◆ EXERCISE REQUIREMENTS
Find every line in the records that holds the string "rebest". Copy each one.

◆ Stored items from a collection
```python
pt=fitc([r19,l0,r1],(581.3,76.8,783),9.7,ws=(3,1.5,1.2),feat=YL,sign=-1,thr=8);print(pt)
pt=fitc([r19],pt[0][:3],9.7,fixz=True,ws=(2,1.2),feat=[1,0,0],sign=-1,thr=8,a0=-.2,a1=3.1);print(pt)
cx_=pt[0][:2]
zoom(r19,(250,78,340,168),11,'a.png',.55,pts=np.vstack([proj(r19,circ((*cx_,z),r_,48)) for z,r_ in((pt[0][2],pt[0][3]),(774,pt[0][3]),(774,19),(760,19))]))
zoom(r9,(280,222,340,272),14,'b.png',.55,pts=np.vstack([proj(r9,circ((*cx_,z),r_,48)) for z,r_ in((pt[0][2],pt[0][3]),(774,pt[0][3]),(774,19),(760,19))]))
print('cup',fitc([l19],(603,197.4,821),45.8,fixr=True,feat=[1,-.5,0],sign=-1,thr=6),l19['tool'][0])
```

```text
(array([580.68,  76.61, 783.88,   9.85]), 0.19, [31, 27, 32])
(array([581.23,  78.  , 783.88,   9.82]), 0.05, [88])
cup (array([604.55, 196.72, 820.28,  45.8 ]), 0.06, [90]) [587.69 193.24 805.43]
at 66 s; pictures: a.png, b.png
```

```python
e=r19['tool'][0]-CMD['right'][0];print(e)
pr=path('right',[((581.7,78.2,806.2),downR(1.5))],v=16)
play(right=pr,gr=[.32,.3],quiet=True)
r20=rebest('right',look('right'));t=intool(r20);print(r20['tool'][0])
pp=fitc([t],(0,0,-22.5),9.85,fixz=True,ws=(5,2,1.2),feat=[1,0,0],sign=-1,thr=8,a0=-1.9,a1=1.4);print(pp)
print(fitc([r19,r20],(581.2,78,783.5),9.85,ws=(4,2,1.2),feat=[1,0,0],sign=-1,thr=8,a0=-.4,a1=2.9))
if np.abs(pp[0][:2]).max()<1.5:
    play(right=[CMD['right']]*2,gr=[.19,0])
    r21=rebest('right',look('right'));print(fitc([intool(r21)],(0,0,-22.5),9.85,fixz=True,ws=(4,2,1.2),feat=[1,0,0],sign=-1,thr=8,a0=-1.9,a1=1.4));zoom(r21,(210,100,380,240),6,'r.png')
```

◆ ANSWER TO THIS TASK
r20=rebest('right',look('right'));t=intool(r20);print(r20['tool'][0])
    r21=rebest('right',look('right'));print(fitc([intool(r21)],(0,0,-22.5),9.85,fixz=True,ws=(4,2,1.2),feat=[1,0,0],sign=-1,thr=8,a0=-1.9,a1=1.4));zoom(r21,(210,100,380,240),6,'r.png')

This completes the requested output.